Installing Debian on an Angel 3000C / Clevo M350C

My wife and I recently bought an Angel 3000C laptop. The store claimed that they'd pre-install Linux on it, but they had some trouble. Once they told us the machine was actually a relabelled Clevo M350C, we were able to get things done.

If you want to use RedHat on this machine, there's another site by someone else, though it's sometimes down.

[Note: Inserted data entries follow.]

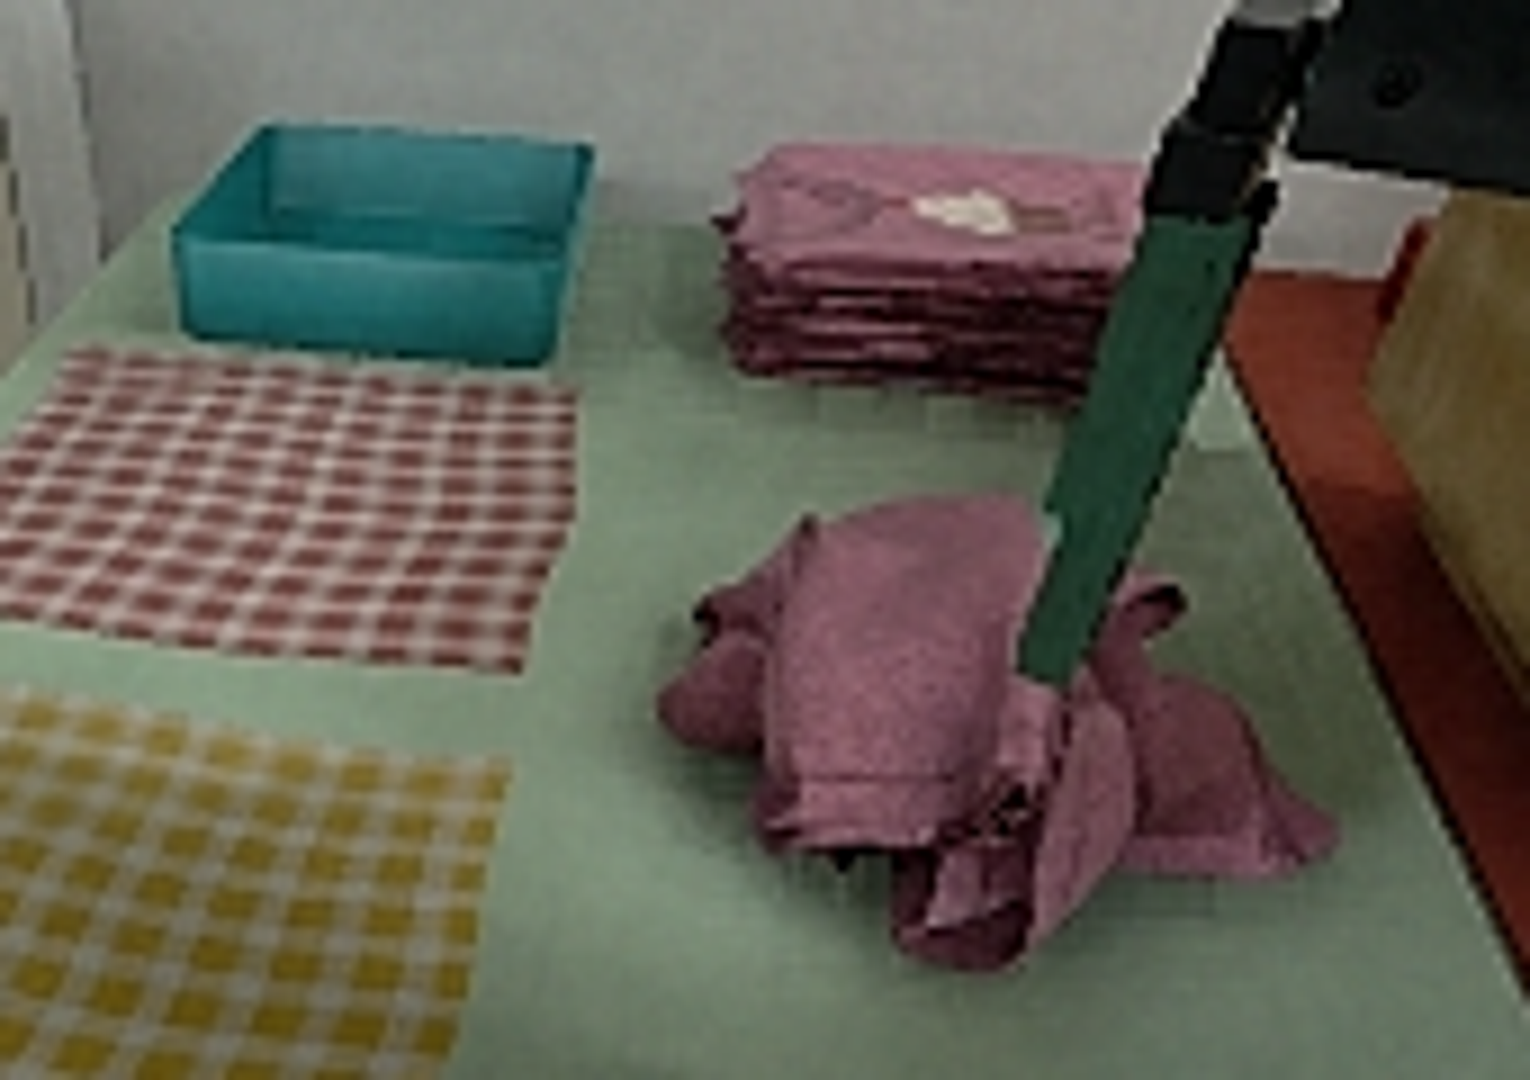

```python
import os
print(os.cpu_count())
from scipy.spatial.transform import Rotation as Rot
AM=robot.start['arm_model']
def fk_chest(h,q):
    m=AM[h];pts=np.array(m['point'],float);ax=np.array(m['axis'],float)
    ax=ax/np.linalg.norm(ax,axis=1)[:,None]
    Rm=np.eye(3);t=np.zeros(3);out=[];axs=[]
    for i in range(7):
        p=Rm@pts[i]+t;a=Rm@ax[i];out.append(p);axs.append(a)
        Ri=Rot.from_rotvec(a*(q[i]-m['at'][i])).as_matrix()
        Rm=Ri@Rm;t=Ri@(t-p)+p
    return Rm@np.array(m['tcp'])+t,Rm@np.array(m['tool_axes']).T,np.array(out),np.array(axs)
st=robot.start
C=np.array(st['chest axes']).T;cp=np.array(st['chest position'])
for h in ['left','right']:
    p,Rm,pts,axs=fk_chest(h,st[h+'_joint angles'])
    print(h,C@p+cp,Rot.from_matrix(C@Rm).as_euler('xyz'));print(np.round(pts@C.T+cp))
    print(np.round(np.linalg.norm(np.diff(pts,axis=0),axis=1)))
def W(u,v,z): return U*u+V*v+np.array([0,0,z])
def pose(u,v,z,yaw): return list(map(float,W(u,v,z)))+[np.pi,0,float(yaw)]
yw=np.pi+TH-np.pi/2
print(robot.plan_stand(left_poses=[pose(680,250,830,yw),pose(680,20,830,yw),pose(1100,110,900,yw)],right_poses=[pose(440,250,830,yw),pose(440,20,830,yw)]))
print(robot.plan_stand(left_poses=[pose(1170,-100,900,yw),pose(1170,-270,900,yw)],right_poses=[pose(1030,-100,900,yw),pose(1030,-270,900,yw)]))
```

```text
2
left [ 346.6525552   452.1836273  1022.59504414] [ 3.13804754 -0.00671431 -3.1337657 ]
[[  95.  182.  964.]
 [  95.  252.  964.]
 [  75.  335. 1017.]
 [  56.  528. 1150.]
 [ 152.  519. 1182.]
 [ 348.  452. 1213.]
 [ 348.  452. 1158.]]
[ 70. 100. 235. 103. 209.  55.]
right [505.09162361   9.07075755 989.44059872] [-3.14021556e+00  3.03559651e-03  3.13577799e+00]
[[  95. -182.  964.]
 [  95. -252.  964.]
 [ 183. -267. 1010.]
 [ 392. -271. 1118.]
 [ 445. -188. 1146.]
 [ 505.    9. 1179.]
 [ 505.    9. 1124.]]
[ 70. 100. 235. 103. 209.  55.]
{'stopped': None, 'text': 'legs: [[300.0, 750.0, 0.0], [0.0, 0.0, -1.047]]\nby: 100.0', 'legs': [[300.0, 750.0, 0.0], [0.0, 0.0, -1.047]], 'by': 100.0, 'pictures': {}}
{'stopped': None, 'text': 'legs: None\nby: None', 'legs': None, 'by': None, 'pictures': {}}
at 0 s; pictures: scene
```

You can contact us at linux at paip dot net if you've got questions or comments. Please include the word "Clevo" in your subject line, or we're likely to miss it. :-p

Specs

Here's what the machine's got installed:

00:00.0 Host bridge: Intel Corp. 82852/855GM Host Bridge (rev 02)
00:00.1 System peripheral: Intel Corp.: Unknown device 3584 (rev 02)
00:00.3 System peripheral: Intel Corp.: Unknown device 3585 (rev 02)
00:02.0 VGA compatible controller: Intel Corp. 82852/855GM Integrated Graphics Device (rev 02)
00:02.1 Display controller: Intel Corp. 82852/855GM Integrated Graphics Device (rev 02)
00:1d.0 USB Controller: Intel Corp. 82801DB USB (Hub #1) (rev 03)
00:1d.1 USB Controller: Intel Corp. 82801DB USB (Hub #2) (rev 03)
00:1d.2 USB Controller: Intel Corp. 82801DB USB (Hub #3) (rev 03)
00:1d.7 USB Controller: Intel Corp. 82801DB USB2 (rev 03)
00:1e.0 PCI bridge: Intel Corp. 82801BAM/CAM PCI Bridge (rev 83)
00:1f.0 ISA bridge: Intel Corp. 82801DBM LPC Interface Controller (rev 03)
00:1f.1 IDE interface: Intel Corp. 82801DBM Ultra ATA Storage Controller (rev 03)
00:1f.5 Multimedia audio controller: Intel Corp. 82801DB AC'97 Audio Controller (rev 03)
00:1f.6 Modem: Intel Corp. 82801DB AC'97 Modem Controller (rev 03)
01:00.0 Ethernet controller: Realtek Semiconductor Co., Ltd.  RTL-8139/8139C/8139C+ (rev 10)
01:02.0 FireWire (IEEE 1394): Texas Instruments TSB43AB21 IEEE-1394a-2000 Controller (PHY/Link)
01:09.0 CardBus bridge: ENE Technology Inc CB1410 Cardbus Controller

Note: we don't have the model with the built-in wireless; we use an Orinoco PCMCIA card for that. We've got 512MB of RAM in the machine, and a DVD-ROM drive (not a writer).

Get yourself a Debian 3.0 install CD. You only need disk 1. We used an ethernet connection to install the packages not on the CD.

Basic Debian Installation

Building and Installing a new kernel

Building a custom kernel will get a bunch of things working, including audio, ethernet and USB. We'll also add some patches (see below).

Building and Installing PCMCIA

X Windows

This is going to be a little tricky. Support for the video card in this laptop was only added to XFree86 version 4.3.x, which isn't even in Debian unstable (at time of writing), but it is in experimental.

Trackpad scroll buttons

If you want the up/down scroll button on the trackpad to work, you need to install a special driver.

Power management

This laptop uses ACPI instead of APM to do power management. We've already compiled the important pieces into the kernel, but we still need the user-lever daemons.

Winmodem

You need special drivers to get the Winmodem to work under Linux.

Leftovers

Using Fn-F6 to switch CRT/LCD output works fine at the LILO prompt, but not once the machine is booted, for some reason. (The machine seems to crash hard.) I don't know why that is. But if you just leave the machine in the state where it outputs to both the LCD and the CRT, it seems to happily stay there, even across reboots. So then just plugging in something to the VGA port will work.

I haven't tested the S-Video Out, but I doubt it'd work; I've never seen that work under Linux.

I think Firewire is the only thing left. Unfortunately, we don't have any Firewire devices to test with. The kernel build, above, compiled Firewire support as modules, so it may very well work, or it may need some more hacking.